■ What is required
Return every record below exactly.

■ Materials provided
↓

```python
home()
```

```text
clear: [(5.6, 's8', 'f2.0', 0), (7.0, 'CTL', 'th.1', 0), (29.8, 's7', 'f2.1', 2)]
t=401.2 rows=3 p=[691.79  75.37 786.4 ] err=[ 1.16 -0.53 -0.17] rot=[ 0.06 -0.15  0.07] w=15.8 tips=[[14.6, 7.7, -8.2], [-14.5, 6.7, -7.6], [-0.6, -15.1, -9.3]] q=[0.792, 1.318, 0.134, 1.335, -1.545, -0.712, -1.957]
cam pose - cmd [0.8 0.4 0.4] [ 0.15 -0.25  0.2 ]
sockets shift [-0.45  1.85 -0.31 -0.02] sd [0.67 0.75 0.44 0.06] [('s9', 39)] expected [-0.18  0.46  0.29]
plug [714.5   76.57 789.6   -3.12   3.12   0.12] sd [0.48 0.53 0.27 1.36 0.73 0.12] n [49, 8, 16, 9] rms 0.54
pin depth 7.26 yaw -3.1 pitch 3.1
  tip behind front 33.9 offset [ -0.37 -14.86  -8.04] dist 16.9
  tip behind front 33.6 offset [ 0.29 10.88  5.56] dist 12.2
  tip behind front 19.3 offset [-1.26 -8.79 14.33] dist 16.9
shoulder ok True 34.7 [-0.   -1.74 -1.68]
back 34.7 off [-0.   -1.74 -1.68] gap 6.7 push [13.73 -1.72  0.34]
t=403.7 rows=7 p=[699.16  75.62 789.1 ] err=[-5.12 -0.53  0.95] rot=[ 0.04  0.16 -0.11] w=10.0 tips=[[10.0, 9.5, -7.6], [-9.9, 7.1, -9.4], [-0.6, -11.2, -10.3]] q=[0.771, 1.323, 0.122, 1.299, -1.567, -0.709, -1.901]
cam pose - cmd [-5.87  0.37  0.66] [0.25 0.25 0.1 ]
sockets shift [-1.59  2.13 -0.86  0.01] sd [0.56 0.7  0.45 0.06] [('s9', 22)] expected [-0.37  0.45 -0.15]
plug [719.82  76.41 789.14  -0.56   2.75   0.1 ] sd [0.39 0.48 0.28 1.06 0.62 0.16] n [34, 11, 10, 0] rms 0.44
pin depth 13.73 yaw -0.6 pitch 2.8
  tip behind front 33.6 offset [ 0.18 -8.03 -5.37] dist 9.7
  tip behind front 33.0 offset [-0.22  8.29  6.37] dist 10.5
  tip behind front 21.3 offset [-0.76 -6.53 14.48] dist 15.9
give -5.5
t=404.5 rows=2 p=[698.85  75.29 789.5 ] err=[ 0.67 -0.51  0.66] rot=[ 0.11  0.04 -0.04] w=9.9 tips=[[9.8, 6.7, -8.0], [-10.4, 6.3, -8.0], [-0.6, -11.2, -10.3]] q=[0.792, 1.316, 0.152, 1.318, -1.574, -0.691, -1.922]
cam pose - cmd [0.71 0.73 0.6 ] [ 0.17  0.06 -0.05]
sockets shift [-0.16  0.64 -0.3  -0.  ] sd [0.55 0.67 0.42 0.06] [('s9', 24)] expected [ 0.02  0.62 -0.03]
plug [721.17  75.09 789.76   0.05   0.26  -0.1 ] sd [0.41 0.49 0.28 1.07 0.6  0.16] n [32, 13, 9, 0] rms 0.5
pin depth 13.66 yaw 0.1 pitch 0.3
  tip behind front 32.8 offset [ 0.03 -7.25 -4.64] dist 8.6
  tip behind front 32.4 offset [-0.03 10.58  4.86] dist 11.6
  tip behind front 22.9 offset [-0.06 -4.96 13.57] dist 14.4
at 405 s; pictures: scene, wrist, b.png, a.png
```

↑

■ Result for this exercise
```python
home()
```

```text
clear: [(5.6, 's8', 'f2.0', 0), (7.0, 'CTL', 'th.1', 0), (29.8, 's7', 'f2.1', 2)]
t=401.2 rows=3 p=[691.79  75.37 786.4 ] err=[ 1.16 -0.53 -0.17] rot=[ 0.06 -0.15  0.07] w=15.8 tips=[[14.6, 7.7, -8.2], [-14.5, 6.7, -7.6], [-0.6, -15.1, -9.3]] q=[0.792, 1.318, 0.134, 1.335, -1.545, -0.712, -1.957]
cam pose - cmd [0.8 0.4 0.4] [ 0.15 -0.25  0.2 ]
sockets shift [-0.45  1.85 -0.31 -0.02] sd [0.67 0.75 0.44 0.06] [('s9', 39)] expected [-0.18  0.46  0.29]
plug [714.5   76.57 789.6   -3.12   3.12   0.12] sd [0.48 0.53 0.27 1.36 0.73 0.12] n [49, 8, 16, 9] rms 0.54
pin depth 7.26 yaw -3.1 pitch 3.1
  tip behind front 33.9 offset [ -0.37 -14.86  -8.04] dist 16.9
  tip behind front 33.6 offset [ 0.29 10.88  5.56] dist 12.2
  tip behind front 19.3 offset [-1.26 -8.79 14.33] dist 16.9
shoulder ok True 34.7 [-0.   -1.74 -1.68]
back 34.7 off [-0.   -1.74 -1.68] gap 6.7 push [13.73 -1.72  0.34]
t=403.7 rows=7 p=[699.16  75.62 789.1 ] err=[-5.12 -0.53  0.95] rot=[ 0.04  0.16 -0.11] w=10.0 tips=[[10.0, 9.5, -7.6], [-9.9, 7.1, -9.4], [-0.6, -11.2, -10.3]] q=[0.771, 1.323, 0.122, 1.299, -1.567, -0.709, -1.901]
cam pose - cmd [-5.87  0.37  0.66] [0.25 0.25 0.1 ]
sockets shift [-1.59  2.13 -0.86  0.01] sd [0.56 0.7  0.45 0.06] [('s9', 22)] expected [-0.37  0.45 -0.15]
plug [719.82  76.41 789.14  -0.56   2.75   0.1 ] sd [0.39 0.48 0.28 1.06 0.62 0.16] n [34, 11, 10, 0] rms 0.44
pin depth 13.73 yaw -0.6 pitch 2.8
  tip behind front 33.6 offset [ 0.18 -8.03 -5.37] dist 9.7
  tip behind front 33.0 offset [-0.22  8.29  6.37] dist 10.5
  tip behind front 21.3 offset [-0.76 -6.53 14.48] dist 15.9
give -5.5
t=404.5 rows=2 p=[698.85  75.29 789.5 ] err=[ 0.67 -0.51  0.66] rot=[ 0.11  0.04 -0.04] w=9.9 tips=[[9.8, 6.7, -8.0], [-10.4, 6.3, -8.0], [-0.6, -11.2, -10.3]] q=[0.792, 1.316, 0.152, 1.318, -1.574, -0.691, -1.922]
cam pose - cmd [0.71 0.73 0.6 ] [ 0.17  0.06 -0.05]
sockets shift [-0.16  0.64 -0.3  -0.  ] sd [0.55 0.67 0.42 0.06] [('s9', 24)] expected [ 0.02  0.62 -0.03]
plug [721.17  75.09 789.76   0.05   0.26  -0.1 ] sd [0.41 0.49 0.28 1.07 0.6  0.16] n [32, 13, 9, 0] rms 0.5
pin depth 13.66 yaw 0.1 pitch 0.3
  tip behind front 32.8 offset [ 0.03 -7.25 -4.64] dist 8.6
  tip behind front 32.4 offset [-0.03 10.58  4.86] dist 11.6
  tip behind front 22.9 offset [-0.06 -4.96 13.57] dist 14.4
at 405 s; pictures: scene, wrist, b.png, a.png
```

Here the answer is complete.